Accordingly, in the opinion of Lavenda, work is not as primitive concept as is heat, which can be measured by calorimetry. This opinion does not negate the now customary thermodynamic definition of heat in terms of adiabatic work.

Known as a thermodynamic operation, the initiating factor of a thermodynamic process is, in many cases, a change in the permeability of a wall between the system and the surroundings. Rubbing is not a change in wall permeability. Kelvin's statement of the second law of thermodynamics uses the notion of an "inanimate material agency"; this notion is sometimes regarded as puzzling. The triggering of a process of rubbing can occur only in the surroundings, not in a thermodynamic system in its own state of internal thermodynamic equilibrium.
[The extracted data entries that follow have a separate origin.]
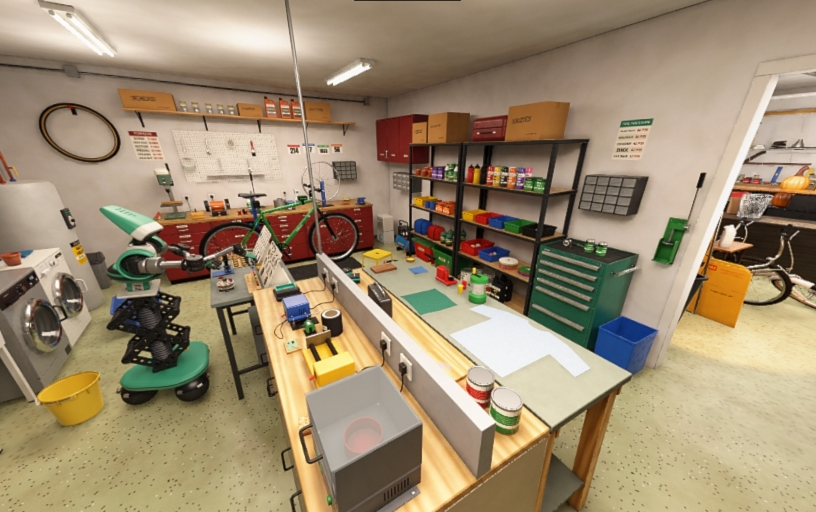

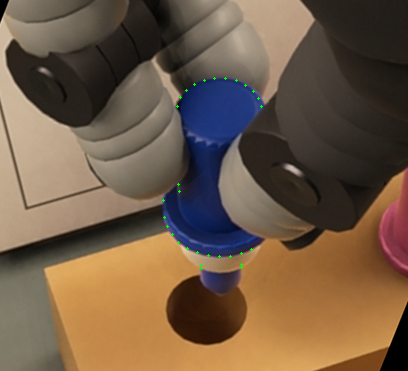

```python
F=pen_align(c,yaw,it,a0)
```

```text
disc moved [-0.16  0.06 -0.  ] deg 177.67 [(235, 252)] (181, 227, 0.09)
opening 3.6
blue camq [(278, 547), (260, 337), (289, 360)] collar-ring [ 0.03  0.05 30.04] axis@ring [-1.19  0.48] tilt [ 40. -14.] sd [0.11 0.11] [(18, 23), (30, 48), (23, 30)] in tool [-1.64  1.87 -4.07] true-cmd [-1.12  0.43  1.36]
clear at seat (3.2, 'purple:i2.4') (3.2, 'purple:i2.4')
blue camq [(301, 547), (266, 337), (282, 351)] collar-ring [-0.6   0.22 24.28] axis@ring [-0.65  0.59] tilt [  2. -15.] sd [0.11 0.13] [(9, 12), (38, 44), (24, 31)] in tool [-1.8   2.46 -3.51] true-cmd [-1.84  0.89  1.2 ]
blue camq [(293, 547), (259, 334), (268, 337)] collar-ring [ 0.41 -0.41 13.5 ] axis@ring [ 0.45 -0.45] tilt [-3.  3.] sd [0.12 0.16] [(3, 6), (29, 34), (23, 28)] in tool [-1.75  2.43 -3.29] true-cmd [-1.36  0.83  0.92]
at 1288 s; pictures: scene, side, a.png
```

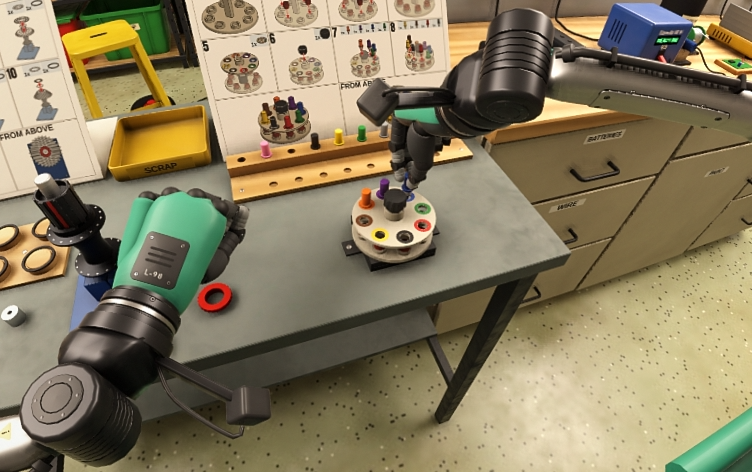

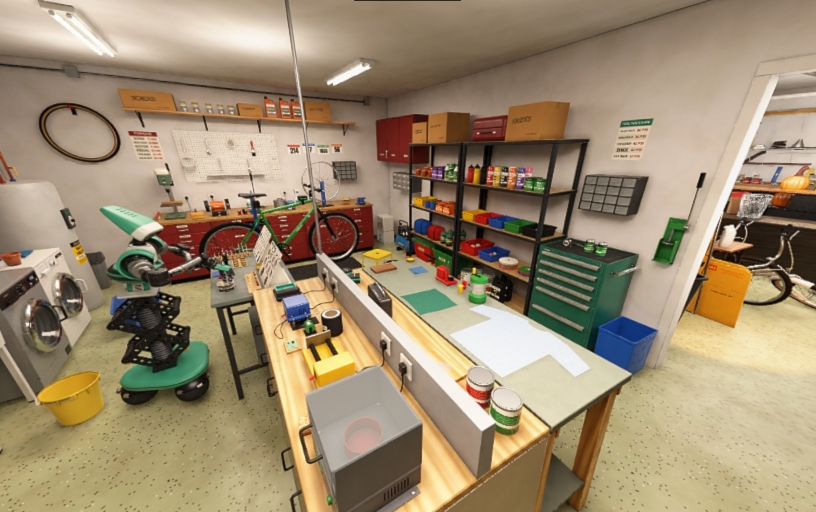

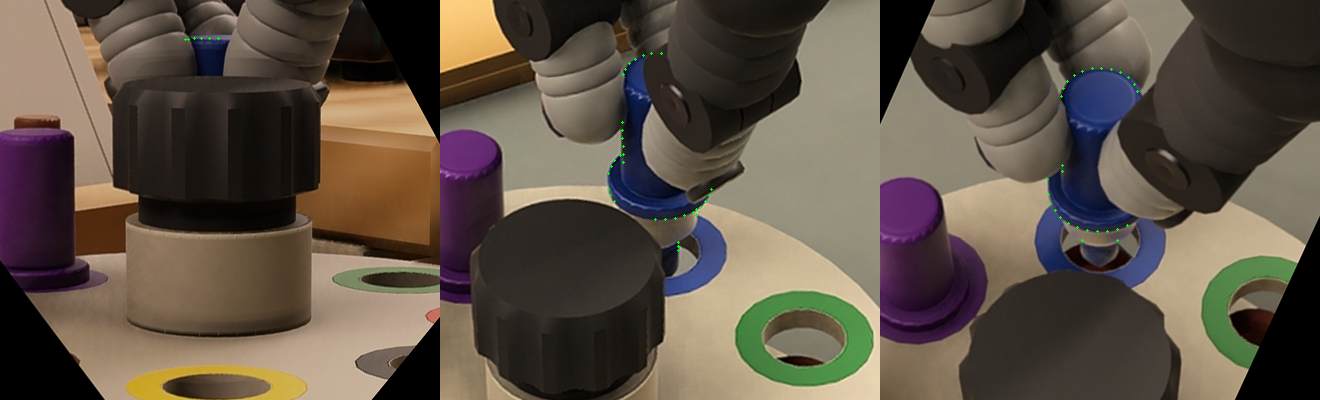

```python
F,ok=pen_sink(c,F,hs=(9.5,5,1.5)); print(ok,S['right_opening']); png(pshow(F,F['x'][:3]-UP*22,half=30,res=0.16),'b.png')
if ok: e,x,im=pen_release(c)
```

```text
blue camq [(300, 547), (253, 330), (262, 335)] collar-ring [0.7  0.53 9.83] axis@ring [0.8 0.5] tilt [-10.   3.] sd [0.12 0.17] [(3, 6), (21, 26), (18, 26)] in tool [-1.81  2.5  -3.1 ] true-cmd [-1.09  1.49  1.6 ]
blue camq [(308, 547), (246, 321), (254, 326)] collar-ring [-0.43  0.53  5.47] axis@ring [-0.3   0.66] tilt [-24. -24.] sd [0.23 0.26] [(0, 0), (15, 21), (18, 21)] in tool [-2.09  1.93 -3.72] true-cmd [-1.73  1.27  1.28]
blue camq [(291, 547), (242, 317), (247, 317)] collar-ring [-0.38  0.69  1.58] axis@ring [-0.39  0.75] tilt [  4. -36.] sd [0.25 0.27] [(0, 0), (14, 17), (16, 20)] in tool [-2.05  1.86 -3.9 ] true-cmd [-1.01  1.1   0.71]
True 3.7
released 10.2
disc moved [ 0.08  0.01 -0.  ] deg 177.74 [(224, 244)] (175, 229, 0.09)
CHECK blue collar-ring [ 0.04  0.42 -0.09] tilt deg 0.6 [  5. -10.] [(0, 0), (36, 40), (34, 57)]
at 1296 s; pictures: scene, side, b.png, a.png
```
Such triggering may be described as a thermodynamic operation.

==Formal definition==
In thermodynamics, the quantity of work done by a closed system on its surroundings is defined by factors strictly confined to the interface of the surroundings with the system and to the surroundings of the system, for example, an extended gravitational field in which the system sits, that is to say, to things external to the system.

A main concern of thermodynamics is the properties of materials. Thermodynamic work is defined for the purposes of thermodynamic calculations about bodies of material, known as thermodynamic systems. Consequently, thermodynamic work is defined in terms of quantities that describe the states of materials, which appear as the usual thermodynamic state variables, such as volume, pressure, temperature, chemical composition, and electric polarization. For example, to measure the pressure inside a system from outside it, the observer needs the system to have a wall that can move by a measurable amount in response to pressure differences between the interior of the system and the surroundings. In this sense, part of the definition of a thermodynamic system is the nature of the walls that confine it.
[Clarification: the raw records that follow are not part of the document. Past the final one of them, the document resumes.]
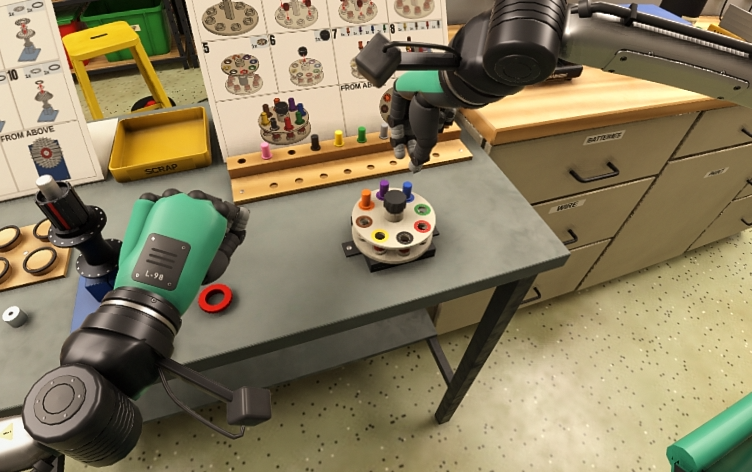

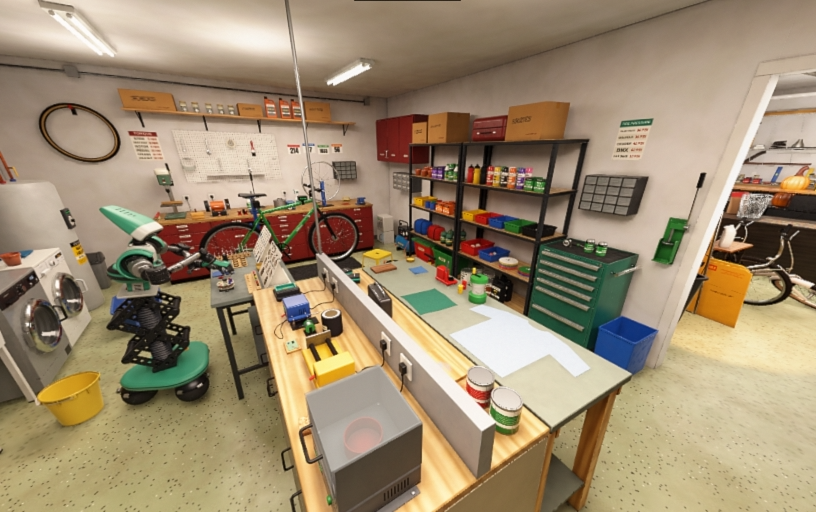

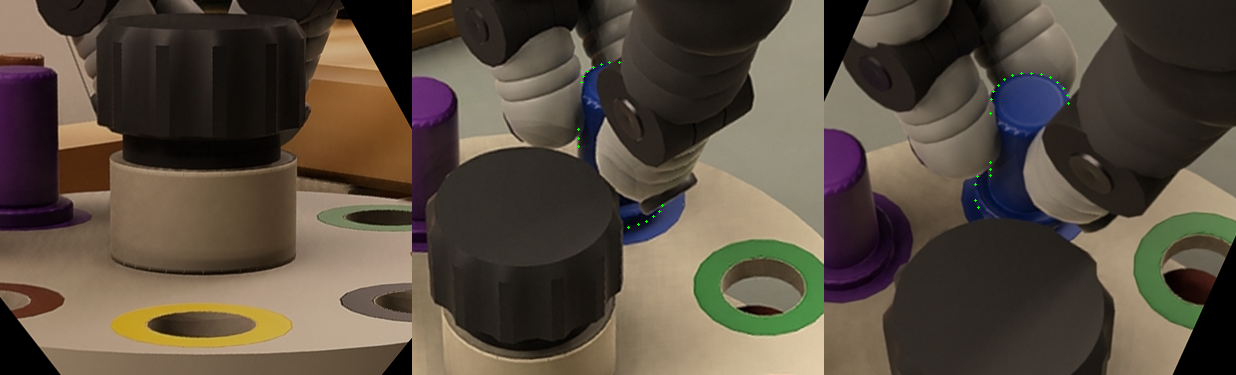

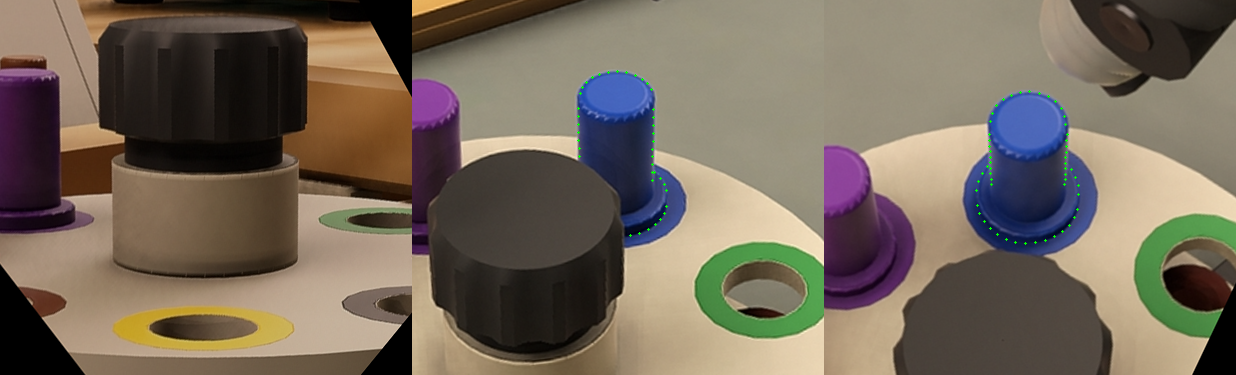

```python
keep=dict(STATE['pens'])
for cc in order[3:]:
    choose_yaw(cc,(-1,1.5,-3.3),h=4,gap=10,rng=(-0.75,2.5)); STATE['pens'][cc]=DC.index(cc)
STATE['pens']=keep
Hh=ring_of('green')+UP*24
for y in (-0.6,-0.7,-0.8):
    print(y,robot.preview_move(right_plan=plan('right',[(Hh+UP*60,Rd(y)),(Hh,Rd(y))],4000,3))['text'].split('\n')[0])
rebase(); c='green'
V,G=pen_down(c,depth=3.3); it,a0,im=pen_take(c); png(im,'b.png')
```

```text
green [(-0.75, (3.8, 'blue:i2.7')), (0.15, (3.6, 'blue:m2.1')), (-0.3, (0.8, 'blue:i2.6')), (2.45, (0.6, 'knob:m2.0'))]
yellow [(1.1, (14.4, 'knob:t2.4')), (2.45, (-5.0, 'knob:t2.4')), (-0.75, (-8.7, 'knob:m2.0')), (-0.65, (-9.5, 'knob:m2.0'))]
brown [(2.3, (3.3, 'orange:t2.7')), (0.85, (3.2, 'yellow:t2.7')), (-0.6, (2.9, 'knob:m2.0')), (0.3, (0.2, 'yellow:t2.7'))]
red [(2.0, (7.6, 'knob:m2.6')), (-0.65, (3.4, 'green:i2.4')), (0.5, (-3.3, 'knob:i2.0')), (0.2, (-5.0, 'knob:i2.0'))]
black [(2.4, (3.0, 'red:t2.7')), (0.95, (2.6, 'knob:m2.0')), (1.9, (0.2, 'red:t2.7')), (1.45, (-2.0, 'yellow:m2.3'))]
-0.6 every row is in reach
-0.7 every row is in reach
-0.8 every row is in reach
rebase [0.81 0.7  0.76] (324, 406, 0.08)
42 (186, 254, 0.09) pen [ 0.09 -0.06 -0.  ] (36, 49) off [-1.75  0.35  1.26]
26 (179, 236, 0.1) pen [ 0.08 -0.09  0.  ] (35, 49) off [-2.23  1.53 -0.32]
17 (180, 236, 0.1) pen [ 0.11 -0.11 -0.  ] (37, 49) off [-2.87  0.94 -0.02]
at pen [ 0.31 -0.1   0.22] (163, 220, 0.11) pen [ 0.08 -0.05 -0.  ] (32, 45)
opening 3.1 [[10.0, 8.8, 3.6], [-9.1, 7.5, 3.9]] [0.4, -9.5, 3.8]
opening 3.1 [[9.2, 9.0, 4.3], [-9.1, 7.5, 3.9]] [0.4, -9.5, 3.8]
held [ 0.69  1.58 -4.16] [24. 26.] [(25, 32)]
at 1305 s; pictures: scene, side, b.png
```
Several kinds of thermodynamic work are especially important. One simple example is pressure–volume work. The pressure of concern is that exerted by the surroundings on the surface of the system, and the volume of interest is the negative of the increment of volume gained by the system from the surroundings. It is usually arranged that the pressure exerted by the surroundings on the surface of the system is well defined and equal to the pressure exerted by the system on the surroundings. This arrangement for transfer of energy as work can be varied in a particular way that depends on the strictly mechanical nature of pressure–volume work. The variation consists in letting the coupling between the system and surroundings be through a rigid rod that links pistons of different areas for the system and surroundings. Then for a given amount of work transferred, the exchange of volumes involves different pressures, inversely with the piston areas, for mechanical equilibrium. This cannot be done for the transfer of energy as heat because of its non-mechanical nature.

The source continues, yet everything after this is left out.